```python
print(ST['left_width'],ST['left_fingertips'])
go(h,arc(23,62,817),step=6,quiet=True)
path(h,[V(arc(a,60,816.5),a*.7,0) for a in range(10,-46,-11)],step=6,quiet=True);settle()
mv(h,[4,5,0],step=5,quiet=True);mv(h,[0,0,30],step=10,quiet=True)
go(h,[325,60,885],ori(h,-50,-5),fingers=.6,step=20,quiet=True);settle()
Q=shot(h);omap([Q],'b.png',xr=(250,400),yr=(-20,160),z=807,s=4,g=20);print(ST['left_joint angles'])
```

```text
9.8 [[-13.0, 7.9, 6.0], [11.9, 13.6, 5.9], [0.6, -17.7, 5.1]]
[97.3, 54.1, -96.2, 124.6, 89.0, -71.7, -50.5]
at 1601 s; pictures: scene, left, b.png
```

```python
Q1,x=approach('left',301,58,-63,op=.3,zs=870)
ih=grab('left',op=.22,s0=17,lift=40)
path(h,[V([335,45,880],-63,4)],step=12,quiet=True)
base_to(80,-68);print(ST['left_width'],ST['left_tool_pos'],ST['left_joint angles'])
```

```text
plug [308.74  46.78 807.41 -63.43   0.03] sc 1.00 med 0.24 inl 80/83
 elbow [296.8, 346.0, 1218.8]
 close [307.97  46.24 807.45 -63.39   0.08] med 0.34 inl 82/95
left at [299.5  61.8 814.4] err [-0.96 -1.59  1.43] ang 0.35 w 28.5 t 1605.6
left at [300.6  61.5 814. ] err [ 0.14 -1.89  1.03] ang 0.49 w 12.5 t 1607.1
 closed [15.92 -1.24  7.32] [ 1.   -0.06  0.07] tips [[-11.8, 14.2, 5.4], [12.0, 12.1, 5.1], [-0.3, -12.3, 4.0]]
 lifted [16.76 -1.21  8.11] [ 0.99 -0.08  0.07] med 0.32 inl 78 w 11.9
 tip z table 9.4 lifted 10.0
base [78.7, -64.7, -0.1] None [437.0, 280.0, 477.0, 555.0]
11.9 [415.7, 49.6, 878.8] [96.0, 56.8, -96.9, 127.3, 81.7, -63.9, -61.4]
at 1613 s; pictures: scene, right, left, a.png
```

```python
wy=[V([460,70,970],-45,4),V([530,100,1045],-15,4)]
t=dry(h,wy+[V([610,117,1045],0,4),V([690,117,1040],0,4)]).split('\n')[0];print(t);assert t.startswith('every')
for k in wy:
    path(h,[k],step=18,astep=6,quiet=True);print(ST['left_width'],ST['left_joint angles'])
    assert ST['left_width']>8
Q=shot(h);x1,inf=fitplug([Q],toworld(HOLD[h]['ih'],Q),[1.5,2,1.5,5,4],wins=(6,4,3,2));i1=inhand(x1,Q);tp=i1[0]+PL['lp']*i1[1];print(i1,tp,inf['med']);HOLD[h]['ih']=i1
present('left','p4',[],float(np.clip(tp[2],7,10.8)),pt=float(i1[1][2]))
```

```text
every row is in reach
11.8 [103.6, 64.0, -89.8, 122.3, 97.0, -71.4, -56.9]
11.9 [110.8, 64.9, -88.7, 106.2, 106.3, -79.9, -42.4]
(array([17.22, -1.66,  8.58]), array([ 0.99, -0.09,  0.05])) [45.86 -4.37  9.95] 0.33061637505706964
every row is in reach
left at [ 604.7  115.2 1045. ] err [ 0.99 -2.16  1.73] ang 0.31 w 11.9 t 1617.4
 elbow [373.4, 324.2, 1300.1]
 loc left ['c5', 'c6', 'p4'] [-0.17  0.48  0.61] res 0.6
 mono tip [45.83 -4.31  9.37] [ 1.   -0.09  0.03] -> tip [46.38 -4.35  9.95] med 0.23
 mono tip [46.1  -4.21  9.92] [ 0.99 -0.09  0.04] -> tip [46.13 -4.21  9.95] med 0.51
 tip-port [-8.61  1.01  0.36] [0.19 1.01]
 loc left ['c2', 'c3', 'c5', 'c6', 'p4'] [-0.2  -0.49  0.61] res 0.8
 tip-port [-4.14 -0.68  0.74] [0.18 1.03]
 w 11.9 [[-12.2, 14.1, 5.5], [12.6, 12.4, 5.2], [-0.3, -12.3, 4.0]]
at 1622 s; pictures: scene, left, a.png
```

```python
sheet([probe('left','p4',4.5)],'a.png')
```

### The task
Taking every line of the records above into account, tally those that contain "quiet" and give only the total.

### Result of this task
6